I mentioned I set the blind up in not the best spot, well, let’s multiply that by two.  I also set the blind up, 15 feet from a wood pile.  You know what’s in wood piles, snakes.  Jeanine heard them first.  In the silence of a hunt, when a snake slithers through the grass in front of your blind, it might as well be a freight train.  There was a 3 feet long black snake looking straight at us.  I stomped on the ground and it slithered back to the wood pile, where his buddies had their heads poking up.  Once again, I was disappointed in myself for not making this experience pleasant for Jeanine.

I had such high expectations for this hunt.  I wanted it to be the perfect for her.  Even though personally, I enjoyed the experience of being out and hunting; it was overshadowed with feeling  like I had failed to provide Jeanine with the best experience.  It wasn’t until I read Jeanine’s blog about her hunt, that realized, she really enjoyed herself, too.

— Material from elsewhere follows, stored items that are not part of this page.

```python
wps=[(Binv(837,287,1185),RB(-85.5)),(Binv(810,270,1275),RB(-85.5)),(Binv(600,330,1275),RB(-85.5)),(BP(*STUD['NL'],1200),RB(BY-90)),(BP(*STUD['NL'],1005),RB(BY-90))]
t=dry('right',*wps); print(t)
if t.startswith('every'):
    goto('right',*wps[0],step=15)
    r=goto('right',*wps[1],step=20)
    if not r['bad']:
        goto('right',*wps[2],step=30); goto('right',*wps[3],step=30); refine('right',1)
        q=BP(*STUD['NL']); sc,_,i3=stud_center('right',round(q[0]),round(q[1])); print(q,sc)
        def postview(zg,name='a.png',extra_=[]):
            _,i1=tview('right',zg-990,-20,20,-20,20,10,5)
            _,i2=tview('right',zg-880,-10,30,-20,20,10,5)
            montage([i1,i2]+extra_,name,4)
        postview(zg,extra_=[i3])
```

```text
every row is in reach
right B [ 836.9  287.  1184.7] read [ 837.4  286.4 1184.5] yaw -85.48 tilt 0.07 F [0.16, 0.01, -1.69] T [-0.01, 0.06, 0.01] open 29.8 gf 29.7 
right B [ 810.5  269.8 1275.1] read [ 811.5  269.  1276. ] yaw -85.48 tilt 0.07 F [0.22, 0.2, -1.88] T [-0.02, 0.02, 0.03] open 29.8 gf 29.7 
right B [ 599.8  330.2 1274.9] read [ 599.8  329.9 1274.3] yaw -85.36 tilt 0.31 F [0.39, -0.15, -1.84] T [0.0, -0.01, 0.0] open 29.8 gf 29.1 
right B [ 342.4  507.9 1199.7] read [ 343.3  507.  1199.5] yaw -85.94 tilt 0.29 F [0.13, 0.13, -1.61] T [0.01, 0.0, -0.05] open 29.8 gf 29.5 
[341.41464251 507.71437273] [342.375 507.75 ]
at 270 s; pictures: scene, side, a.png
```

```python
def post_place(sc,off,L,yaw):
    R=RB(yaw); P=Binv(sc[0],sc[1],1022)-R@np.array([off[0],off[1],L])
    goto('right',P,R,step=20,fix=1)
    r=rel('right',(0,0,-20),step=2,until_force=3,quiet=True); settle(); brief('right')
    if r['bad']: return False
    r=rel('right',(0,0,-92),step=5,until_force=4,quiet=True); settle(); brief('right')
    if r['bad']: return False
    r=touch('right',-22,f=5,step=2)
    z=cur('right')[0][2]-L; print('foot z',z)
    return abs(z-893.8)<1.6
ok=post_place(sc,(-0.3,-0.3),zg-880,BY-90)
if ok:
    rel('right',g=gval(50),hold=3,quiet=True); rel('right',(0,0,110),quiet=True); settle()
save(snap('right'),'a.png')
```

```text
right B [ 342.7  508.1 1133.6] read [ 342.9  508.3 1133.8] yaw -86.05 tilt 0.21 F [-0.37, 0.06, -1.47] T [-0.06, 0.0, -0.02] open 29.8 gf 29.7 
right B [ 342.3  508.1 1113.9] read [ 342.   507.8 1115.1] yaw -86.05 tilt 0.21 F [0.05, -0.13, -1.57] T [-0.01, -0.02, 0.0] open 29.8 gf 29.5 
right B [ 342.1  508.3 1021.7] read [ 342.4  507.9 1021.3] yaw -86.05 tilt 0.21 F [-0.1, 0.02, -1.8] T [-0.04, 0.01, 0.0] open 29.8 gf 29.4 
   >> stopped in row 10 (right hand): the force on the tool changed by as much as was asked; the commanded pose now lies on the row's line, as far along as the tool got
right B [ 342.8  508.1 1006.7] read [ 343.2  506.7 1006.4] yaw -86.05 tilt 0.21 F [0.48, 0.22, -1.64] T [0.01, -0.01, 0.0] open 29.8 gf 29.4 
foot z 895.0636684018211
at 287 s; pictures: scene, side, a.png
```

I had taken Jeanine coyote hunting once before.  We set up on a ridge overlooking some dog paths with beautiful scenery.  I will never forget her shear excitement and the statement she made.  She said, “Karen, if doctors could prescribe this (sitting in the nature), there would be no one on anti-depressants.”  Her blog titled, Reverence, really describes the emotion that comes from hunting.  The emotion she felt while we were on her turkey hunt.  The fact that as a new hunter, she understood the hunt is far less about harvesting an animal, and more about the experience means I did a good job of introducing her to hunting.  All that pressure I put on myself was undue.